I took it all in.  The heat and flames, explosion of emotion that threatened to destroy all, I swallowed down, deep into the heart of me.  The words that revealed lies, lies that revealed truth, truth that tore my heart apart, splintering it into kindling that ignited into fury.  My mouth tasted like ashes, and smoke filled my nostrils.  I sat and stared.  I stared at nothing, feeling wave upon wave of pain so deep I thought I would burst if I didn’t scream.

Instead I just sat and stared.  Slowly my eyes began to focus.  I saw the painting on the wall of the landing at the bottom of the stairs.  It was a wedding gift, one that I have treasured over the years.  The painting was of a forest in the fall.  It had an ethereal quality of gold, yellow, and orange leaves, blazing on trees of dark brown trunks that faded into grays in the background.  Cutting through the center of it all, a woodland stream.

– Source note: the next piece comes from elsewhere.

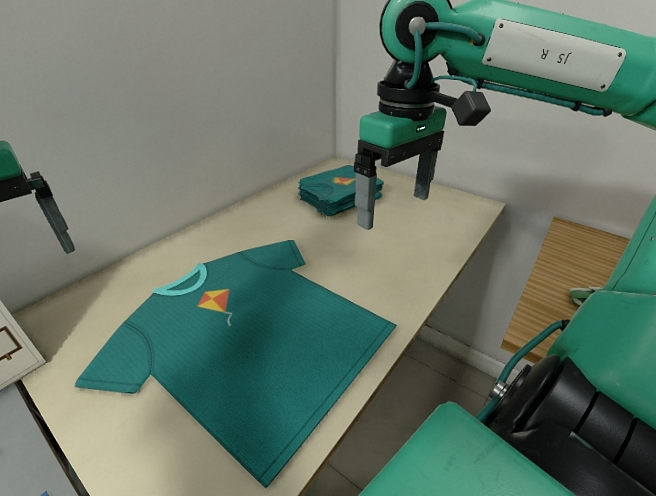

I felt like I was in that forest.  Wandering in a wilderness, full of vivid color, everything blazing, but dark.  A paradox of darkness and flame, tinder ready to ignite and burn everything to nothing.  But in the middle of it all a stream.  Cool, clear, crisp, water.  Peaceful and roaring.  Refreshing and soothing.  Living water.  I yearned for it.  I ached for water to quench the fires in me.  Water to soothe the thirst of my anguishing soul.  But oh, the pain of moving!  I would have to get up out of my own hurt, step down off the banks, kneel beside the flowing stream, and drink.

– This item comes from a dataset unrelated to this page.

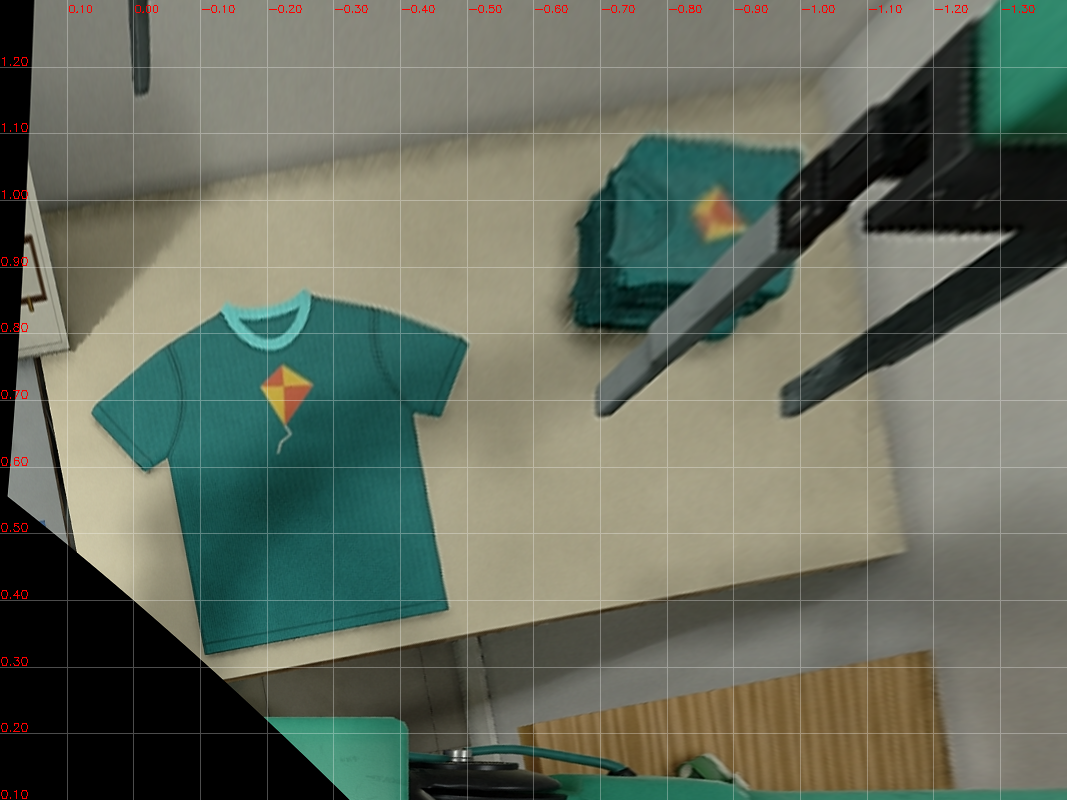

But how does one get to the water in the wilderness?  In a forest so dark, when left seems right and right is left and north looks south, which way do you go?  Surely I didn’t know, frozen in place for fear of setting the whole place on fire, my anger threatening to consume me, hurt and pain raging in my ears, bracken and thorns surrounding me on every side.

I sat and stared.  I stared at the two parts of the painting.  Wilderness and water.  It was too terrifying to focus on the trees, and the empty gray between them.  I looked instead at the water.  It seemed to come straight out of the stones.  It poured over them, and into them.  Could it do that with my heart of stone?  God brought forth water from a stone.  Could my heart be softened, could the flames of anger be quenched and the firing of mud into stone be reversed, made into clay, mud molded into flesh?  What kind of a God do I believe in?

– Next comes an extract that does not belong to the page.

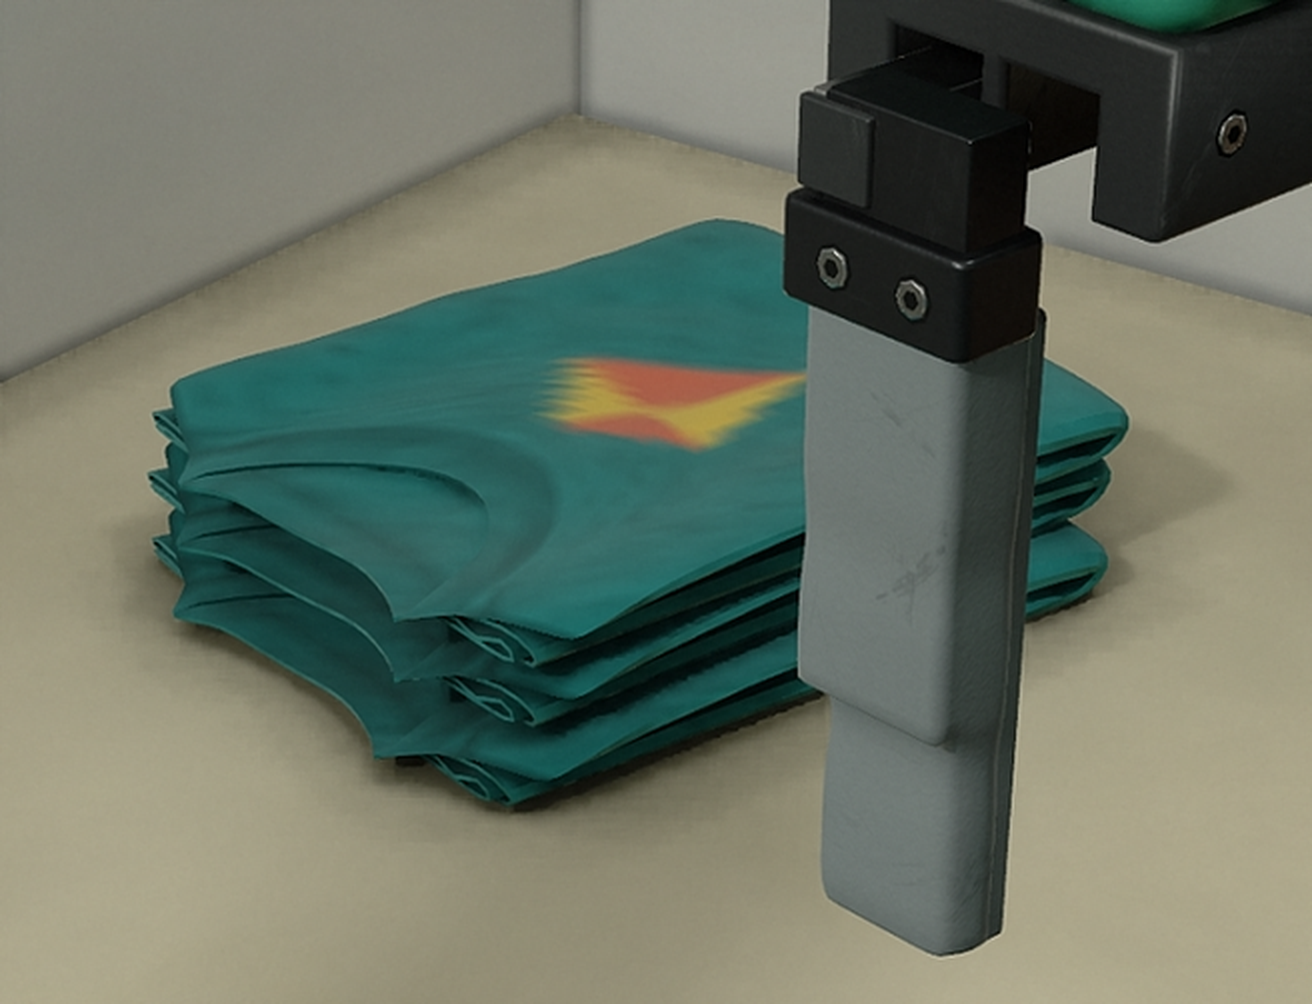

Zmr came inside and stood at the bottom of the stairs.  “Please come.”  It was my husband speaking, but I heard the words of Christ, inviting me  “…come to Me and drink.  Whoever believes in Me, as the Scripture has said, ‘Out of his heart will flow rivers of living water.’” (John 7:37-38, ESV)  I heard His reassurance of the woman at the well; “…whoever drinks of the water that I will give him will never be thirsty again.  The water that I will give him will become in him a spring of water welling up to eternal life.” (John 4:14, ESV)  I don’t remember the exact words I answered.  I remember struggling to keep the blaze inside, words flying from my mouth as so many sparks rising from the flames of the fire in me.  Zmr said he would wait and went back outside.

I stared again at the painting.  There seemed to be no end to the wilderness.  But the water tumbled over the rocks into a pool whose outer edges could not be seen, whose depths could not be fathomed.  Which eternity did I want?  An unending wilderness, or life-giving, soul-saturating water?  I closed my eyes and took a deep breath.  I heard Zmr’s words, Christ’s words echoing.  They reached out to me, offering a light in the darkness, showing me the way to Water.  I envisioned myself diving into the depths of the pool in the painting, feeling the water wash over me, and surround me.  I took another deep breath and put my hands beside me on the stairs.  I opened my eyes, took one last look at the painting, stood up, walked down the stairs, out the door, joined my family in the car, and went to church.